Credited to Allman and rock writer Alan Light, “My Cross to Bear” has a melodramatic title but a phlegmatic outlook. Duane Allman’s death was clearly important to his brother, as it was to a band that had just begun to attract a major following, in large part because of Duane’s guitar prowess. But the loss doesn’t register as particularly important in this just-the-facts telling that gives every event roughly the same emphasis.
It’s not even clear which burden is the singer-keyboardist’s “cross to bear.” The book’s title is simply a twist on “It’s Not My Cross to Bear,” a song Allman penned for the band’s 1969 debut. The autobiography could just as easily have been called “Midnight Rider” or “Ramblin’ Man” — except that the latter tune was written by Dickey Betts, the band’s other original guitarist, who’s not among Allman’s favorite people.
The author’s feeling about Betts, who quit in 2000 after being asked to leave the band temporarily to go into rehab, is characteristically numb: “Now I don’t feel any anger when I think of Dickey. I don’t feel much of anything. It’s over.”

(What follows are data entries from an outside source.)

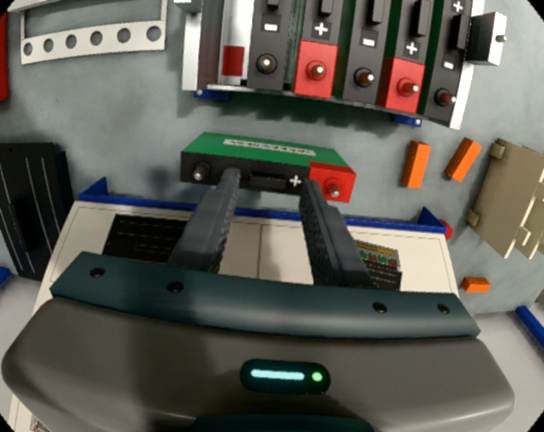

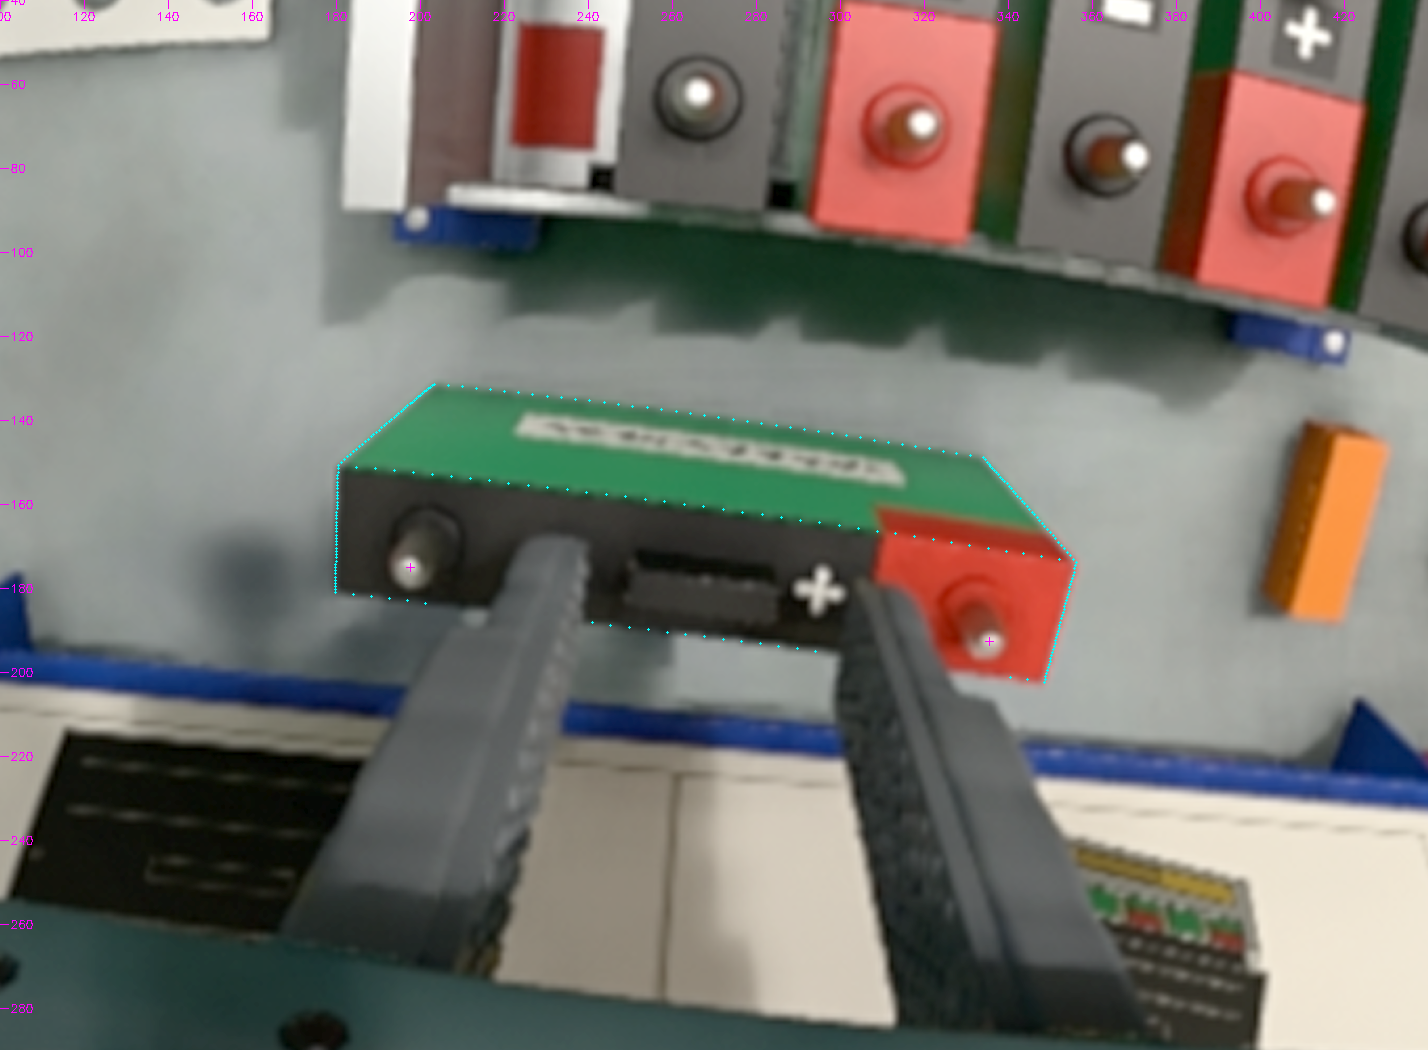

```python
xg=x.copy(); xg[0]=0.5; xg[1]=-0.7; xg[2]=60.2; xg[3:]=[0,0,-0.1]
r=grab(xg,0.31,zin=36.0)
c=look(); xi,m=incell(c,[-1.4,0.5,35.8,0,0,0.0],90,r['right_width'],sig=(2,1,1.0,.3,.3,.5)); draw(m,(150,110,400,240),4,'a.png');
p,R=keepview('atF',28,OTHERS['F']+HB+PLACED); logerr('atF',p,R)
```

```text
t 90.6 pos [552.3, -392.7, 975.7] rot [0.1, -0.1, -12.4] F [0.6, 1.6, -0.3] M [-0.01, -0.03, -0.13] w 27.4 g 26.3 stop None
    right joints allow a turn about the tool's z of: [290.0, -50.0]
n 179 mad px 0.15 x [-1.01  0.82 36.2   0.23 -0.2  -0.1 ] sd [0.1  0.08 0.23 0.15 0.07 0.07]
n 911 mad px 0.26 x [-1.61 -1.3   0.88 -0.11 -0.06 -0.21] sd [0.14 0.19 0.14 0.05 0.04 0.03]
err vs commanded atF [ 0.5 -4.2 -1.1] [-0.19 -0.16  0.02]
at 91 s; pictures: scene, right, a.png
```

It started for Allman in 1947, when he was born in Nashville. The Allmans are associated with Georgia, home of their longtime label, Capricorn. But Gregg and Duane spent their childhoods in Tennessee (where their father was murdered in a botched robbery in 1949) and Florida. Some of the Tennessee time was done in military school, where the rocker believes “they put saltpeter in the potatoes so nobody would get horny.” That’s an urban myth, but Allman is not the sort of guy who questions the nonsense clueless peers once told him.
Allman also lived in L.A. a few times, most famously during his marriage to Cher. She’s as California pop as Gregg is Southern blues, yet drugs, not musical differences, finished the union. It was the era, after all, when the band would enter its new private plane and find that “ ‘Welcome Allman Brothers’ was spelled out in cocaine on the bar.” Allman does allow that the album the briefly wed couple made was a miscalculation. Or, in his words, “That record sucked, man.”
Allman is a huge fan of African American music, and he’s proud that the Allman Brothers Band began with a black drummer — Jaimoe, one of three surviving members from the original lineup — in a region that disapproved of fraternization between blacks and whites. He recalls his surprise when his mother used the n-word to describe an R&B musician who the teenage Allman brothers had invited home to teach them some licks. He’s less friendly to gays and, as you might expect, massively conflicted about women.
Now 64, the musician has a new liver, a functioning career and a laid-back attitude. “I’m not a judgmental person,” he claims. Actually, “My Cross to Bear” is full of judgments, they’re just not delivered with any passion. Rather than transcend his grudges, Allman seems simply to have lost the energy to sustain them.
Jenkins is the co-author of “Dance of Days: Two Decades of Punk in the Nation’s Capital.”